Kids, Would You Please Start Fighting?
By Adam Grant
New York Times, November 4, 2017

When Wilbur and Orville Wright finished their flight at Kitty Hawk, Americans celebrated the brotherly bond. The brothers had grown up playing together, they had been in the newspaper business together, they had built an airplane together. They even said they “thought together.”

These are our images of creativity: filled with harmony. Innovation, we think, is something magical that happens when people find synchrony together. The melodies of Rodgers blend with the lyrics of Hammerstein. It’s why one of the cardinal rules of brainstorming is “withhold criticism.” You want people to build on one another’s ideas, not shoot them down. But that’s not how creativity really happens.

When the Wright brothers said they thought together, what they really meant is that they argued together. One of their pivotal decisions was the design of a propeller for their plane. They squabbled for weeks, often shouting back and forth for hours. “After long arguments we often found ourselves in the ludicrous position of each having been converted to the other’s side,” Orville reflected, “with no more agreement than when the discussion began.” Only after thoroughly decimating each other’s arguments did it dawn on them that they were both wrong. They needed not one but two propellers, which could be spun in opposite directions to create a kind of rotating wing. “I don’t think they really got mad,” their mechanic marveled, “but they sure got awfully hot.”

The skill to get hot without getting mad — to have a good argument that doesn’t become personal — is critical in life. But it’s one that few parents teach to their children. We want to give kids a stable home, so we stop siblings from quarreling and we have our own arguments behind closed doors. Yet if kids never get exposed to disagreement, we’ll end up limiting their creativity.

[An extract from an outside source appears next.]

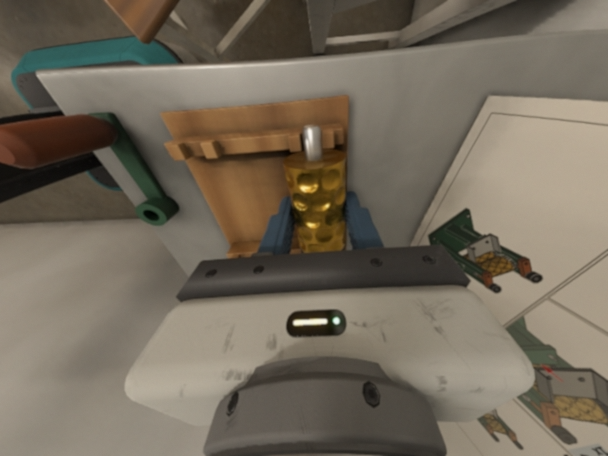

We’ve known groupthink is a problem for a long time: We’ve watched ill-fated wars unfold after dissenting voices were silenced. But teaching kids to argue is more important than ever. Now we live in a time when voices that might offend are silenced on college campuses, when politics has become an untouchable topic in many circles, even more fraught than religion or race. We should know better: Our legal system is based on the idea that arguments are necessary for justice. For our society to remain free and open, kids need to learn the value of open disagreement.

It turns out that highly creative adults often grow up in families full of tension. Not fistfights or personal insults, but real disagreements. When adults in their early 30s were asked to write imaginative stories, the most creative ones came from those whose parents had the most conflict a quarter-century earlier. Their parents had clashing views on how to raise children. They had different values and attitudes and interests. And when highly creative architects and scientists were compared with their technically skilled but less original peers, the innovators often had more friction in their families. As the psychologist Robert Albert put it, “the creative person-to-be comes from a family that is anything but harmonious, one with a ‘wobble.’ ”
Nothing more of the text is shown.